In early 2015, the Liberian government disclosed a transition plan for UNMIL draw down. The implementation of the Plan was set at US$104.848 million and most of this amount was expected to be raised by the government which captured nearly US$96 million for security in the 2015/2016 budget and mentioned that the largest share of additional support will go towards UNMIL drawdown.

With the logistical support and supervisory role UNMIL played, a source say, the Police could sometimes expediently investigate or respond to crime.

“It will not be easily possible when UNMIL leaves,’’ the Grand Bassa Police source who asked not to be named predicted. “The constraints will be heavier because the Police will not be able to respond to crime rapidly.”

There’s only one vehicle assigned to the entire Grand Bassa Police detachment while details and depots across the county are without motorbikes, thereby making it impossible for officers to attend to crime incidents occurring faraway.

Multiple Concerns within LNP

In October 2015, Japan through the United Nations Development Program (UNDP) donated 16 Toyota Land Cruiser Jeeps to the force and the Bureau of Immigration and Naturalization (BIN).

Additionally, the Chinese Embassy donated a consignment of equipment, including 30 Police motorbikes, 2 jeeps amongst other items to the LNP. Although the Japanese gesture aimed at strengthening the country’s border security, these vehicles are most time seen plying the streets of Monrovia.   

There are also concerns over the delays of salary payments, low manpower in rural areas as well as the lack of merit system within the force. Some Police officers who spoke to FPA asserted that some individuals pay bribe for high rank while others are promoted out of cronyism and nepotism.

Police-Community Relation Vital

Back in Grand Bassa County there are glaring problems: low salary and delays, low manpower in rural areas, lack of transportation and poor community-Police relationship.
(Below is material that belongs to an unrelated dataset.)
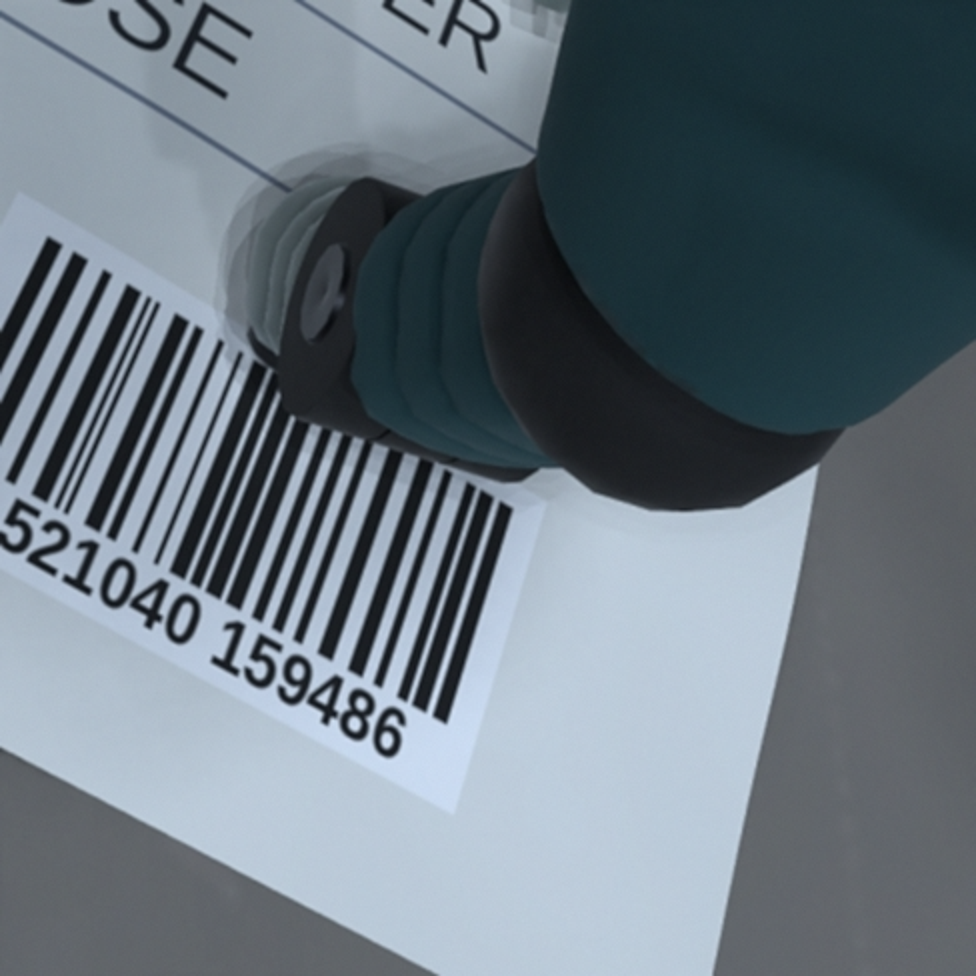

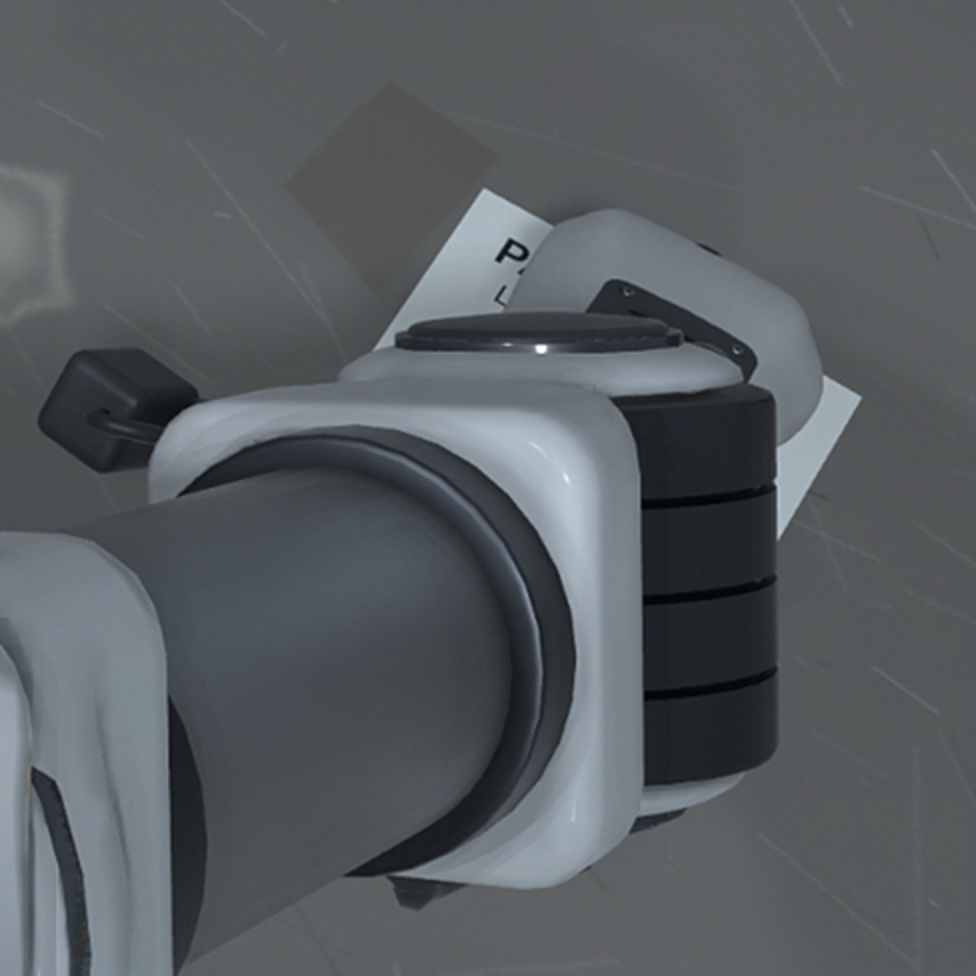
And with UNMIL almost totally out of the county, there are calls for the consolidation of the community-Police relationship with some saying is a vibrant way of sustaining security.

Superintendent Demmah may be a financier-cum-politician, but he’s quite cognizant of the imminent challenge after UNMIL and he reckons that it is the community along with the foreign peacekeepers that are keeping the peace. “… If it was not for the acceptance and tolerance of our people for peace to be in Liberia (or) in Grand Bassa (it) was impossible,” he said while calling for local leaders in the county cooperation.
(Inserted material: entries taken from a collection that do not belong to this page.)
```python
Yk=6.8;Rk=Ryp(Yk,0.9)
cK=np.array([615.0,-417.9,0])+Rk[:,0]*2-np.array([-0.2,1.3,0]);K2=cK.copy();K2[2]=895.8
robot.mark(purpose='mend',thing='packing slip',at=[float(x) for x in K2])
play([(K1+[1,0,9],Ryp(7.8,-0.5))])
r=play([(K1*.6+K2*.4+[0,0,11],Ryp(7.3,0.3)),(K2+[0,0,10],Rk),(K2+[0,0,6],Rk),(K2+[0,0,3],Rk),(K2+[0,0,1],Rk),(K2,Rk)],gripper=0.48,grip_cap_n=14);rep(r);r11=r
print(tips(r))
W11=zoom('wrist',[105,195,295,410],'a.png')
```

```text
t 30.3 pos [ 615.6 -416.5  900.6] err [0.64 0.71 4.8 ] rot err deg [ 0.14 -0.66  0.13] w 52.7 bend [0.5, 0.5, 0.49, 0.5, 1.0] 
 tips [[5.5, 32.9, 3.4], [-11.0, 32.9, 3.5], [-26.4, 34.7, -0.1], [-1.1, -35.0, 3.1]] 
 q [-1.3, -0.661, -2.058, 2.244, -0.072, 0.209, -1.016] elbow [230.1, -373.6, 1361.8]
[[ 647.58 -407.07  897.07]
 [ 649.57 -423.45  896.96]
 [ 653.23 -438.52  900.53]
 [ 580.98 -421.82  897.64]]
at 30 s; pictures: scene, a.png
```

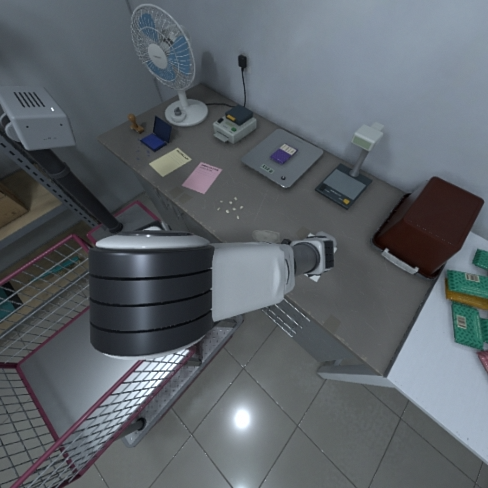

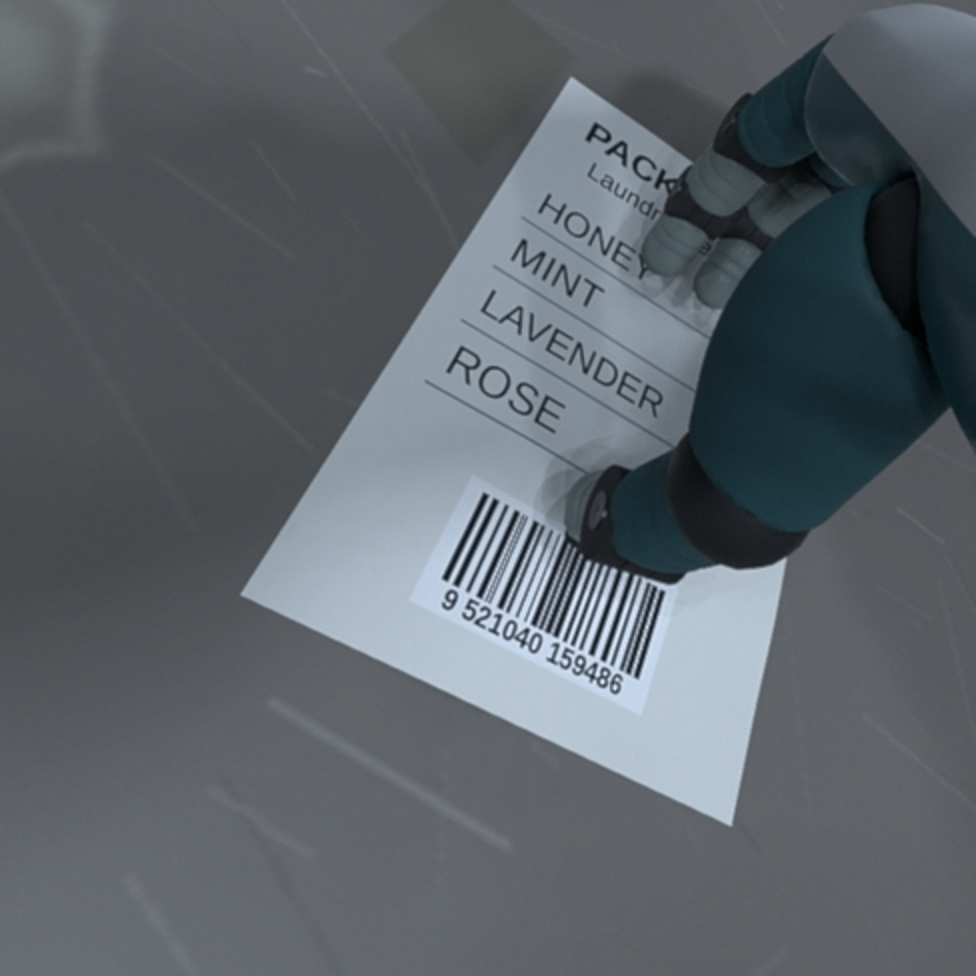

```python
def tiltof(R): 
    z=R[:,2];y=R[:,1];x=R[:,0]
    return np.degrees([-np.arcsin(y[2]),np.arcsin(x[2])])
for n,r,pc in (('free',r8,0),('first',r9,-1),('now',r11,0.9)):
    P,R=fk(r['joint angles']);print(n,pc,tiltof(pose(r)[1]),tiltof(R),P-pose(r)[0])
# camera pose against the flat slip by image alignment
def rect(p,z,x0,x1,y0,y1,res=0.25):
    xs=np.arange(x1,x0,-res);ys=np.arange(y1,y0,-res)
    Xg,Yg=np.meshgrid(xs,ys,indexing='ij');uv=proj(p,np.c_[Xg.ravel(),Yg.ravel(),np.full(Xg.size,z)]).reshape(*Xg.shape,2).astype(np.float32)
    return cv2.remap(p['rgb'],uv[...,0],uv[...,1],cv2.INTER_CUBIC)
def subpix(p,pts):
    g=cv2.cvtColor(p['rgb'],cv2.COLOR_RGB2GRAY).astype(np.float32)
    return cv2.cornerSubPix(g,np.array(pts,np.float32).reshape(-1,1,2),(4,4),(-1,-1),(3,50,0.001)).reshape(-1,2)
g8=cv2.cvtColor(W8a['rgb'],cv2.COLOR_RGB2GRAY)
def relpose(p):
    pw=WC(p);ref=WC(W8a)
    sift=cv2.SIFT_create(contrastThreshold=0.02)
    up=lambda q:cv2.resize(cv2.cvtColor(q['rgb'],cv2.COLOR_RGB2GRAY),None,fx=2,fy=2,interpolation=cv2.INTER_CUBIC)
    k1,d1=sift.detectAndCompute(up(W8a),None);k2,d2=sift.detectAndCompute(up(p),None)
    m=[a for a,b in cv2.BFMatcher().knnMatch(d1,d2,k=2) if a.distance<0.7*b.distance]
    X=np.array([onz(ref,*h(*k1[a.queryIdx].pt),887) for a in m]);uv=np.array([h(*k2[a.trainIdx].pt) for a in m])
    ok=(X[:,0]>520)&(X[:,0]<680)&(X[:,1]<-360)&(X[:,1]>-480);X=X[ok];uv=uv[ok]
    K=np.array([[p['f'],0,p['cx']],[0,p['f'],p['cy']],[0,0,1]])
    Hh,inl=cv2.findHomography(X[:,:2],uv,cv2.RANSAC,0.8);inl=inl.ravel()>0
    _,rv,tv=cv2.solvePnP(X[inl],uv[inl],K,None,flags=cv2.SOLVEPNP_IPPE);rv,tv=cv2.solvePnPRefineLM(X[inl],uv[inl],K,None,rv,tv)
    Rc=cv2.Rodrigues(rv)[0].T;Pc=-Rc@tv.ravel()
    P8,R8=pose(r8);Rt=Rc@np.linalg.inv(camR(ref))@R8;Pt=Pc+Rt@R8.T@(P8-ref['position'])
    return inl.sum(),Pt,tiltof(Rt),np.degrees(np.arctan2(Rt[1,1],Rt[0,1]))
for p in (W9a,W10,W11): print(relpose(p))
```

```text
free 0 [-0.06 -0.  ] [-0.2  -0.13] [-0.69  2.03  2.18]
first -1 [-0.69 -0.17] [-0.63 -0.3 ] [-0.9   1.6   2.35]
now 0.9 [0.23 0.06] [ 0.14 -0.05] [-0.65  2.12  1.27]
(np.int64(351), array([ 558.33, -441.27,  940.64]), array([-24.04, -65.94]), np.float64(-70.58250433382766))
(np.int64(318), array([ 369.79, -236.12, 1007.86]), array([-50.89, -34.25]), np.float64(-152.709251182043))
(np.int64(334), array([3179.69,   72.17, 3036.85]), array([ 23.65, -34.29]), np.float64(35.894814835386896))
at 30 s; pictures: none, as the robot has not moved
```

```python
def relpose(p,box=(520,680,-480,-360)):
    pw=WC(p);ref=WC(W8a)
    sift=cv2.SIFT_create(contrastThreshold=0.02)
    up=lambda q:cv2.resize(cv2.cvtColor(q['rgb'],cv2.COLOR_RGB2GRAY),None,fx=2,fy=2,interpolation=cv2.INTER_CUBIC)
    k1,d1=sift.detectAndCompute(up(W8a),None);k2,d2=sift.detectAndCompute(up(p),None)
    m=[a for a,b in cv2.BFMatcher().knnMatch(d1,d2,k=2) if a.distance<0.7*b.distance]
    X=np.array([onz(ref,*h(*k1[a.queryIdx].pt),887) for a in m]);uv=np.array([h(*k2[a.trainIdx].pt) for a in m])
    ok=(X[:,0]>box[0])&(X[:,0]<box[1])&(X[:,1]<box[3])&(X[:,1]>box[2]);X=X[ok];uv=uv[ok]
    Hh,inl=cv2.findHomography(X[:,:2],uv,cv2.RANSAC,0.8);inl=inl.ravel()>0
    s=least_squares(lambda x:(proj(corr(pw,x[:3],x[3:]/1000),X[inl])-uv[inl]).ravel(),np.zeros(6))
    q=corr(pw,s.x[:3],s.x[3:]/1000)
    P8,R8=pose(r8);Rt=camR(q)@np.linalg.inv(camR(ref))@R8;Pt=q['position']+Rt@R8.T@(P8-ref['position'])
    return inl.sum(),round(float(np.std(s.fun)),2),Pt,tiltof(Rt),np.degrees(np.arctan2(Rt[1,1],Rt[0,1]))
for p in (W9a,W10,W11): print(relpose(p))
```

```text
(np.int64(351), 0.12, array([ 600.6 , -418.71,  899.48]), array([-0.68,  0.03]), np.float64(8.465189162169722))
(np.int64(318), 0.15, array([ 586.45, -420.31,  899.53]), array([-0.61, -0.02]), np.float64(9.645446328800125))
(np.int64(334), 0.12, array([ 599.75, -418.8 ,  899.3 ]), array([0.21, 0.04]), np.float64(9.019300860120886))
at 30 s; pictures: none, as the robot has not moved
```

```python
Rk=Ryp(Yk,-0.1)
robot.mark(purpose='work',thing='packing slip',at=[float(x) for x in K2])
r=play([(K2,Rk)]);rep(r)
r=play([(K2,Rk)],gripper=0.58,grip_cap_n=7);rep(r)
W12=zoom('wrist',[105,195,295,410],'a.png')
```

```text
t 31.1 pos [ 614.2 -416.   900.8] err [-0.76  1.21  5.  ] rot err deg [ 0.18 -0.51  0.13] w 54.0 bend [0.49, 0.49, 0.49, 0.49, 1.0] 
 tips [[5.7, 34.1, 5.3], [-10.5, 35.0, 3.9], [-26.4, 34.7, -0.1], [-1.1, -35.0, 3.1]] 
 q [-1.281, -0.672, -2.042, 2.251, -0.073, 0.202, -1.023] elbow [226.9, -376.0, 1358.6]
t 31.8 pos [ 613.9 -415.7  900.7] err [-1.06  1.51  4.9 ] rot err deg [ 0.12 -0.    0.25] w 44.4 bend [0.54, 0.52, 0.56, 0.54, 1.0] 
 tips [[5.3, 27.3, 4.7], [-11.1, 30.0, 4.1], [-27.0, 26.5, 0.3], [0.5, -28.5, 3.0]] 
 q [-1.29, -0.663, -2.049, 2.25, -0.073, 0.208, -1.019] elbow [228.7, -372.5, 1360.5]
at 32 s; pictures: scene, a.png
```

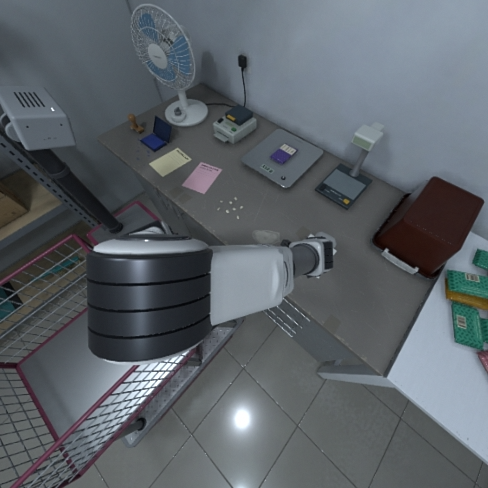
“Most of you that are leaders, chiefs, the elders, zonal heads for example, you are charged with the responsibility to be able to work with the security to keep the peace so that sustainable development cam come to our country.”

On the other hand, the Secretary General of Grand Bassa Civil Society Council is worried that mistrust remains an impediment for the relationship between the community and the Police.  Flomo asserted that a lot of people in the county don’t trust the Police because they have not been able to respond effectively to incidents affecting these people.

“When people house are being burglarized the Police do nothing, because they say they are not equipped or they don’t have gun so people don’t have confidence in them.”

“The confidence and trust and the interaction between the Police and the community will not be right after UNMIL leaves,” averred another anonymous Police source.

“There was still corruption even when UNMIL was here, so if we (Police) don’t do things right the public will never trust us.”